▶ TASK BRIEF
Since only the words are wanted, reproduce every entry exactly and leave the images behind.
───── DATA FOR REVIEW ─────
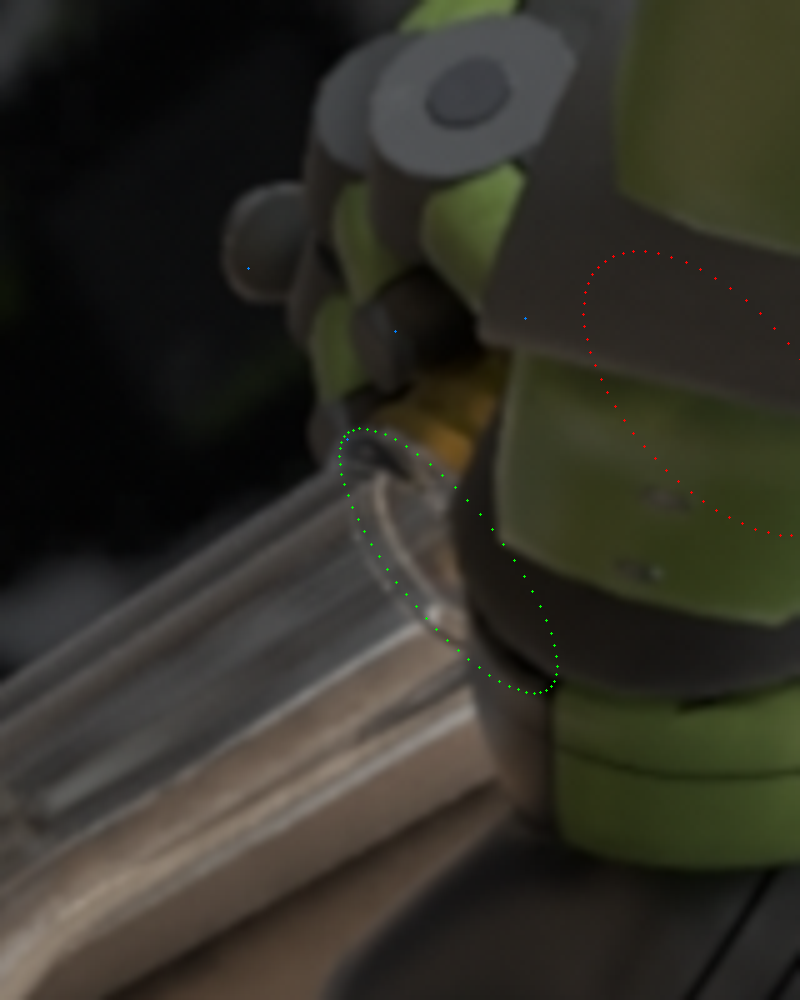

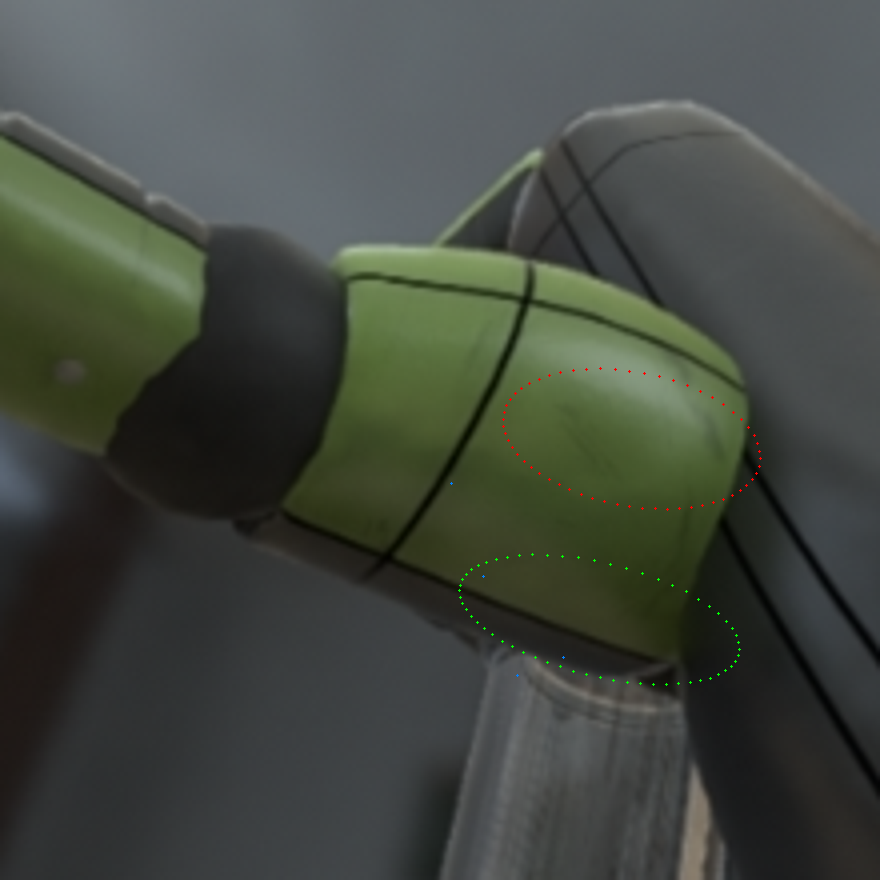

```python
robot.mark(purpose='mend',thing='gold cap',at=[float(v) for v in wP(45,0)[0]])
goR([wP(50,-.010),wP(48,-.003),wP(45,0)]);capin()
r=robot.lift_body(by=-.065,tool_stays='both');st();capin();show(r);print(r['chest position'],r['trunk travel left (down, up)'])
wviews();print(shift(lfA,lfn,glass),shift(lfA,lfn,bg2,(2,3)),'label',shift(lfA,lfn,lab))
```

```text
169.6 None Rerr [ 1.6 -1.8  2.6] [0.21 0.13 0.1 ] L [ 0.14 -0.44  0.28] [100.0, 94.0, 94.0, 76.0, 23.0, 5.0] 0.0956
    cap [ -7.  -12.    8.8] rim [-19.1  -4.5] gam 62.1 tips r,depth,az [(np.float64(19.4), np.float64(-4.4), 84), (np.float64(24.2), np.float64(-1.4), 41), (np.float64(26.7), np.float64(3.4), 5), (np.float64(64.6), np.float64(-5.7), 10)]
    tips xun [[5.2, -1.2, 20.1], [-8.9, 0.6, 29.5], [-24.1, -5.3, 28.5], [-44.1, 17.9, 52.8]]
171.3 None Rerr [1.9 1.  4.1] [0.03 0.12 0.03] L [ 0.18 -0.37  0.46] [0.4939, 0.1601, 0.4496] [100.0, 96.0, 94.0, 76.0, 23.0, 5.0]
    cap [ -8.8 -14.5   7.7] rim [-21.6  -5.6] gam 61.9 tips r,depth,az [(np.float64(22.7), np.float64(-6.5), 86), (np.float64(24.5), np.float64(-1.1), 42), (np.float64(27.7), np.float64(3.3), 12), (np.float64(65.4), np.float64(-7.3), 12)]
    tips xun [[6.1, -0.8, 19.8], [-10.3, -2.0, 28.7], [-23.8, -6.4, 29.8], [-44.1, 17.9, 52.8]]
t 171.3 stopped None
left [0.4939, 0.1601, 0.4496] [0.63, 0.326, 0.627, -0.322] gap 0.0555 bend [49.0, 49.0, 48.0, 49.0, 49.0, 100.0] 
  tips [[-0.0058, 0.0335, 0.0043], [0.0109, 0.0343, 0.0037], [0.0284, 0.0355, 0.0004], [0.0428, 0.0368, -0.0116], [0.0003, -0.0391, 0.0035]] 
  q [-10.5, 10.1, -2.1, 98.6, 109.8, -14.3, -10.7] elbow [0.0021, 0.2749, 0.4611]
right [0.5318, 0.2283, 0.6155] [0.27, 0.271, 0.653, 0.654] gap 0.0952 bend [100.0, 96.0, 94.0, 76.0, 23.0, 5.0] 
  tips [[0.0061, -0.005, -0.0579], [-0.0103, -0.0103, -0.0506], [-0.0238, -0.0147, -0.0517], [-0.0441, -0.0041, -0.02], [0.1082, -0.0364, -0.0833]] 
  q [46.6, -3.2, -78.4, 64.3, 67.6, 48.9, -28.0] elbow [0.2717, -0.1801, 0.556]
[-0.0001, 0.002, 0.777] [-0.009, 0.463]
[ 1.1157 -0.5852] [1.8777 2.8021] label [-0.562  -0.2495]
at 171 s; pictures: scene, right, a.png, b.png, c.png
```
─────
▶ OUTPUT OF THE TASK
```python
robot.mark(purpose='mend',thing='gold cap',at=[float(v) for v in wP(45,0)[0]])
goR([wP(50,-.010),wP(48,-.003),wP(45,0)]);capin()
r=robot.lift_body(by=-.065,tool_stays='both');st();capin();show(r);print(r['chest position'],r['trunk travel left (down, up)'])
wviews();print(shift(lfA,lfn,glass),shift(lfA,lfn,bg2,(2,3)),'label',shift(lfA,lfn,lab))
```

```text
169.6 None Rerr [ 1.6 -1.8  2.6] [0.21 0.13 0.1 ] L [ 0.14 -0.44  0.28] [100.0, 94.0, 94.0, 76.0, 23.0, 5.0] 0.0956
    cap [ -7.  -12.    8.8] rim [-19.1  -4.5] gam 62.1 tips r,depth,az [(np.float64(19.4), np.float64(-4.4), 84), (np.float64(24.2), np.float64(-1.4), 41), (np.float64(26.7), np.float64(3.4), 5), (np.float64(64.6), np.float64(-5.7), 10)]
    tips xun [[5.2, -1.2, 20.1], [-8.9, 0.6, 29.5], [-24.1, -5.3, 28.5], [-44.1, 17.9, 52.8]]
171.3 None Rerr [1.9 1.  4.1] [0.03 0.12 0.03] L [ 0.18 -0.37  0.46] [0.4939, 0.1601, 0.4496] [100.0, 96.0, 94.0, 76.0, 23.0, 5.0]
    cap [ -8.8 -14.5   7.7] rim [-21.6  -5.6] gam 61.9 tips r,depth,az [(np.float64(22.7), np.float64(-6.5), 86), (np.float64(24.5), np.float64(-1.1), 42), (np.float64(27.7), np.float64(3.3), 12), (np.float64(65.4), np.float64(-7.3), 12)]
    tips xun [[6.1, -0.8, 19.8], [-10.3, -2.0, 28.7], [-23.8, -6.4, 29.8], [-44.1, 17.9, 52.8]]
t 171.3 stopped None
left [0.4939, 0.1601, 0.4496] [0.63, 0.326, 0.627, -0.322] gap 0.0555 bend [49.0, 49.0, 48.0, 49.0, 49.0, 100.0] 
  tips [[-0.0058, 0.0335, 0.0043], [0.0109, 0.0343, 0.0037], [0.0284, 0.0355, 0.0004], [0.0428, 0.0368, -0.0116], [0.0003, -0.0391, 0.0035]] 
  q [-10.5, 10.1, -2.1, 98.6, 109.8, -14.3, -10.7] elbow [0.0021, 0.2749, 0.4611]
right [0.5318, 0.2283, 0.6155] [0.27, 0.271, 0.653, 0.654] gap 0.0952 bend [100.0, 96.0, 94.0, 76.0, 23.0, 5.0] 
  tips [[0.0061, -0.005, -0.0579], [-0.0103, -0.0103, -0.0506], [-0.0238, -0.0147, -0.0517], [-0.0441, -0.0041, -0.02], [0.1082, -0.0364, -0.0833]] 
  q [46.6, -3.2, -78.4, 64.3, 67.6, 48.9, -28.0] elbow [0.2717, -0.1801, 0.556]
[-0.0001, 0.002, 0.777] [-0.009, 0.463]
[ 1.1157 -0.5852] [1.8777 2.8021] label [-0.562  -0.2495]
at 171 s; pictures: scene, right, a.png, b.png, c.png
```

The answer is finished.